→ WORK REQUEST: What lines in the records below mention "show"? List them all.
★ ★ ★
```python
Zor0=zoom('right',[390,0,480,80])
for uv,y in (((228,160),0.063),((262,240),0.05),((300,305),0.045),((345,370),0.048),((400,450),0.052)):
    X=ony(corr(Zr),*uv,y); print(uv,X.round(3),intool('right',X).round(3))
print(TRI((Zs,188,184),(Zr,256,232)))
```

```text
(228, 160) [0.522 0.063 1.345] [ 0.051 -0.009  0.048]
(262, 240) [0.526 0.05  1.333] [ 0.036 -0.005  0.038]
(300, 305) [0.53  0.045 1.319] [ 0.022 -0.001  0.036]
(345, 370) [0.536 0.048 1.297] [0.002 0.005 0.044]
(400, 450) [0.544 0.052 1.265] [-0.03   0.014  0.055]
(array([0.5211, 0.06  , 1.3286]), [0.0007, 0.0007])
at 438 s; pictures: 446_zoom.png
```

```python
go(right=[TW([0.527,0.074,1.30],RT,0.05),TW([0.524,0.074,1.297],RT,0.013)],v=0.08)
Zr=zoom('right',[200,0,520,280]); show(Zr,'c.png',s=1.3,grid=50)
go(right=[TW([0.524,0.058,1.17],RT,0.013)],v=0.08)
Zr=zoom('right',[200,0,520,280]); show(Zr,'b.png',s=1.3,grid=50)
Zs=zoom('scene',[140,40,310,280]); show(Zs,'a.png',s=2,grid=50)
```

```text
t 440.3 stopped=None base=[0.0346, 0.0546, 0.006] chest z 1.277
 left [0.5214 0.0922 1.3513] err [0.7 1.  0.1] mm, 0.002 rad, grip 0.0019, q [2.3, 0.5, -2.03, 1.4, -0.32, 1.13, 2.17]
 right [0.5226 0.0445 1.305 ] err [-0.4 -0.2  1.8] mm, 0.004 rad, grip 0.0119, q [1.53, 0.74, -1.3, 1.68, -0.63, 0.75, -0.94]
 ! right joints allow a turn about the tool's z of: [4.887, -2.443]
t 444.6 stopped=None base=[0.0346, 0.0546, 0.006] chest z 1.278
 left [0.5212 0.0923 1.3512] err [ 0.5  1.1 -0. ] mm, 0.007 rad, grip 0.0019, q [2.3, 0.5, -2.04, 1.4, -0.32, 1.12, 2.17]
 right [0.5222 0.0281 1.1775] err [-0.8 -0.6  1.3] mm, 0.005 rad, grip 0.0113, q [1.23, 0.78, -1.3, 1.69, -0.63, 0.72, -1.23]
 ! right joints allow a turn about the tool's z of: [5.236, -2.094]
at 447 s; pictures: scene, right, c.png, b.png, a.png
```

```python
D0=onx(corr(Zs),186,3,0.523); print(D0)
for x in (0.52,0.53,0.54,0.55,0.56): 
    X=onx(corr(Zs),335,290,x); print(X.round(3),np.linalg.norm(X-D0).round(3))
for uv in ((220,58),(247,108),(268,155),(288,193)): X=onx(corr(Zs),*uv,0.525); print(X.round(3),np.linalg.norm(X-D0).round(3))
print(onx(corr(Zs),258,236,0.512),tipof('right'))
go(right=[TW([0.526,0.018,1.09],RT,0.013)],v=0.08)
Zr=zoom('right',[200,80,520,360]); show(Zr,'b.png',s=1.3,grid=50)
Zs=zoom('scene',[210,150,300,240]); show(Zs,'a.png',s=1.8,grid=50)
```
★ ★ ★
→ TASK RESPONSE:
Zr=zoom('right',[200,0,520,280]); show(Zr,'c.png',s=1.3,grid=50)
Zr=zoom('right',[200,0,520,280]); show(Zr,'b.png',s=1.3,grid=50)
Zs=zoom('scene',[140,40,310,280]); show(Zs,'a.png',s=2,grid=50)
Zr=zoom('right',[200,80,520,360]); show(Zr,'b.png',s=1.3,grid=50)
Zs=zoom('scene',[210,150,300,240]); show(Zs,'a.png',s=1.8,grid=50)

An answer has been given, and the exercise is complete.